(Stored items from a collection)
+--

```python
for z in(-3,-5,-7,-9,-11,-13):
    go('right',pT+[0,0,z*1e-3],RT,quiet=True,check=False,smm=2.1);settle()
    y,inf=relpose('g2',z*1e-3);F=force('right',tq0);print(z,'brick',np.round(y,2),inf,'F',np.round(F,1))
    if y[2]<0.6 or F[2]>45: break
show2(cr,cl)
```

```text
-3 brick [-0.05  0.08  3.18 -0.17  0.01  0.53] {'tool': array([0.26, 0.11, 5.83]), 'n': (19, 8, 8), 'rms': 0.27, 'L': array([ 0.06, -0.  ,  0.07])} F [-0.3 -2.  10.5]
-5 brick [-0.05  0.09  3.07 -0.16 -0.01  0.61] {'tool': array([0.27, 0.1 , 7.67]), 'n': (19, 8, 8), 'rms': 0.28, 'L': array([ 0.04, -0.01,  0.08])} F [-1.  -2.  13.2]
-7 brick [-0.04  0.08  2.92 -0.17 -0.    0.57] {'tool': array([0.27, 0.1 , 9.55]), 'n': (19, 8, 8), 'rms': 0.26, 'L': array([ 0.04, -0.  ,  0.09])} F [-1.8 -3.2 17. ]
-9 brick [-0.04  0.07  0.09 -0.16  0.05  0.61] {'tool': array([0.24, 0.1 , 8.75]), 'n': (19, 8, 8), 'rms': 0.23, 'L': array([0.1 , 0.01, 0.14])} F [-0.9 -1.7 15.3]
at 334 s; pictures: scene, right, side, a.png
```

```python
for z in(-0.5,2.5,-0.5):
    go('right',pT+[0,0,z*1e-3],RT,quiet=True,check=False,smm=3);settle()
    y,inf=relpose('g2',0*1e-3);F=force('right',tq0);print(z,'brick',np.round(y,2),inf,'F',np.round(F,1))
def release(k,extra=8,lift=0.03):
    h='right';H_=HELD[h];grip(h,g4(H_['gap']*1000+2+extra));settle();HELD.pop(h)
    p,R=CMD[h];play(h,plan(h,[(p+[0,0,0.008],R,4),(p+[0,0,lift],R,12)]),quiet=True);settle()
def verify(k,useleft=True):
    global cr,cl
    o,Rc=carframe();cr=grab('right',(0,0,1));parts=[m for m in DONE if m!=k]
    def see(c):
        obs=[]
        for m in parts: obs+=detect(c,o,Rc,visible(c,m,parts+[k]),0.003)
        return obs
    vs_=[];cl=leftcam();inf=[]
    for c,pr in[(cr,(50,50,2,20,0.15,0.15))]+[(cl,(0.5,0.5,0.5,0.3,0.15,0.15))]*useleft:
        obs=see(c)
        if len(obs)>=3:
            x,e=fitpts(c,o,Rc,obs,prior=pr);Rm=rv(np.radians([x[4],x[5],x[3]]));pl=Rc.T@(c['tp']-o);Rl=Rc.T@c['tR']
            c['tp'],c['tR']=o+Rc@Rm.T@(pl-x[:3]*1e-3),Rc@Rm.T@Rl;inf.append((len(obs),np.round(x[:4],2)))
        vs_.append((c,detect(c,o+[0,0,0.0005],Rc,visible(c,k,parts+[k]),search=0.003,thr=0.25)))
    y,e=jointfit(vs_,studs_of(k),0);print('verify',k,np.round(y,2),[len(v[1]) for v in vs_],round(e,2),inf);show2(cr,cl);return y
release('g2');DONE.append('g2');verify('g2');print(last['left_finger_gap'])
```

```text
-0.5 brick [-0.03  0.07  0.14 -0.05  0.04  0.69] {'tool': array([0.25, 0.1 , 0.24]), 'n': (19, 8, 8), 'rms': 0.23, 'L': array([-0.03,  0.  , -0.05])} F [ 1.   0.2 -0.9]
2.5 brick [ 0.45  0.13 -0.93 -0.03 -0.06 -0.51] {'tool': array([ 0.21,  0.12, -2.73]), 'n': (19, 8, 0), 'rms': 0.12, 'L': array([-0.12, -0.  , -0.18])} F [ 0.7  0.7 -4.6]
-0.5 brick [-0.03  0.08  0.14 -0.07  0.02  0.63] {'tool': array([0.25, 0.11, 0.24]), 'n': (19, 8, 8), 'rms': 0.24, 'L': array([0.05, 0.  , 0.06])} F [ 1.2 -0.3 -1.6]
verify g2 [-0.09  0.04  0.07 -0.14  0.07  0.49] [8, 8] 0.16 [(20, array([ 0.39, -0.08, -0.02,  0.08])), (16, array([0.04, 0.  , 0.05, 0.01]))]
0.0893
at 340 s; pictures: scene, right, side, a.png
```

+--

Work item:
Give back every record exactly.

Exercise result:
```python
for z in(-3,-5,-7,-9,-11,-13):
    go('right',pT+[0,0,z*1e-3],RT,quiet=True,check=False,smm=2.1);settle()
    y,inf=relpose('g2',z*1e-3);F=force('right',tq0);print(z,'brick',np.round(y,2),inf,'F',np.round(F,1))
    if y[2]<0.6 or F[2]>45: break
show2(cr,cl)
```

```text
-3 brick [-0.05  0.08  3.18 -0.17  0.01  0.53] {'tool': array([0.26, 0.11, 5.83]), 'n': (19, 8, 8), 'rms': 0.27, 'L': array([ 0.06, -0.  ,  0.07])} F [-0.3 -2.  10.5]
-5 brick [-0.05  0.09  3.07 -0.16 -0.01  0.61] {'tool': array([0.27, 0.1 , 7.67]), 'n': (19, 8, 8), 'rms': 0.28, 'L': array([ 0.04, -0.01,  0.08])} F [-1.  -2.  13.2]
-7 brick [-0.04  0.08  2.92 -0.17 -0.    0.57] {'tool': array([0.27, 0.1 , 9.55]), 'n': (19, 8, 8), 'rms': 0.26, 'L': array([ 0.04, -0.  ,  0.09])} F [-1.8 -3.2 17. ]
-9 brick [-0.04  0.07  0.09 -0.16  0.05  0.61] {'tool': array([0.24, 0.1 , 8.75]), 'n': (19, 8, 8), 'rms': 0.23, 'L': array([0.1 , 0.01, 0.14])} F [-0.9 -1.7 15.3]
at 334 s; pictures: scene, right, side, a.png
```

```python
for z in(-0.5,2.5,-0.5):
    go('right',pT+[0,0,z*1e-3],RT,quiet=True,check=False,smm=3);settle()
    y,inf=relpose('g2',0*1e-3);F=force('right',tq0);print(z,'brick',np.round(y,2),inf,'F',np.round(F,1))
def release(k,extra=8,lift=0.03):
    h='right';H_=HELD[h];grip(h,g4(H_['gap']*1000+2+extra));settle();HELD.pop(h)
    p,R=CMD[h];play(h,plan(h,[(p+[0,0,0.008],R,4),(p+[0,0,lift],R,12)]),quiet=True);settle()
def verify(k,useleft=True):
    global cr,cl
    o,Rc=carframe();cr=grab('right',(0,0,1));parts=[m for m in DONE if m!=k]
    def see(c):
        obs=[]
        for m in parts: obs+=detect(c,o,Rc,visible(c,m,parts+[k]),0.003)
        return obs
    vs_=[];cl=leftcam();inf=[]
    for c,pr in[(cr,(50,50,2,20,0.15,0.15))]+[(cl,(0.5,0.5,0.5,0.3,0.15,0.15))]*useleft:
        obs=see(c)
        if len(obs)>=3:
            x,e=fitpts(c,o,Rc,obs,prior=pr);Rm=rv(np.radians([x[4],x[5],x[3]]));pl=Rc.T@(c['tp']-o);Rl=Rc.T@c['tR']
            c['tp'],c['tR']=o+Rc@Rm.T@(pl-x[:3]*1e-3),Rc@Rm.T@Rl;inf.append((len(obs),np.round(x[:4],2)))
        vs_.append((c,detect(c,o+[0,0,0.0005],Rc,visible(c,k,parts+[k]),search=0.003,thr=0.25)))
    y,e=jointfit(vs_,studs_of(k),0);print('verify',k,np.round(y,2),[len(v[1]) for v in vs_],round(e,2),inf);show2(cr,cl);return y
release('g2');DONE.append('g2');verify('g2');print(last['left_finger_gap'])
```

```text
-0.5 brick [-0.03  0.07  0.14 -0.05  0.04  0.69] {'tool': array([0.25, 0.1 , 0.24]), 'n': (19, 8, 8), 'rms': 0.23, 'L': array([-0.03,  0.  , -0.05])} F [ 1.   0.2 -0.9]
2.5 brick [ 0.45  0.13 -0.93 -0.03 -0.06 -0.51] {'tool': array([ 0.21,  0.12, -2.73]), 'n': (19, 8, 0), 'rms': 0.12, 'L': array([-0.12, -0.  , -0.18])} F [ 0.7  0.7 -4.6]
-0.5 brick [-0.03  0.08  0.14 -0.07  0.02  0.63] {'tool': array([0.25, 0.11, 0.24]), 'n': (19, 8, 8), 'rms': 0.24, 'L': array([0.05, 0.  , 0.06])} F [ 1.2 -0.3 -1.6]
verify g2 [-0.09  0.04  0.07 -0.14  0.07  0.49] [8, 8] 0.16 [(20, array([ 0.39, -0.08, -0.02,  0.08])), (16, array([0.04, 0.  , 0.05, 0.01]))]
0.0893
at 340 s; pictures: scene, right, side, a.png
```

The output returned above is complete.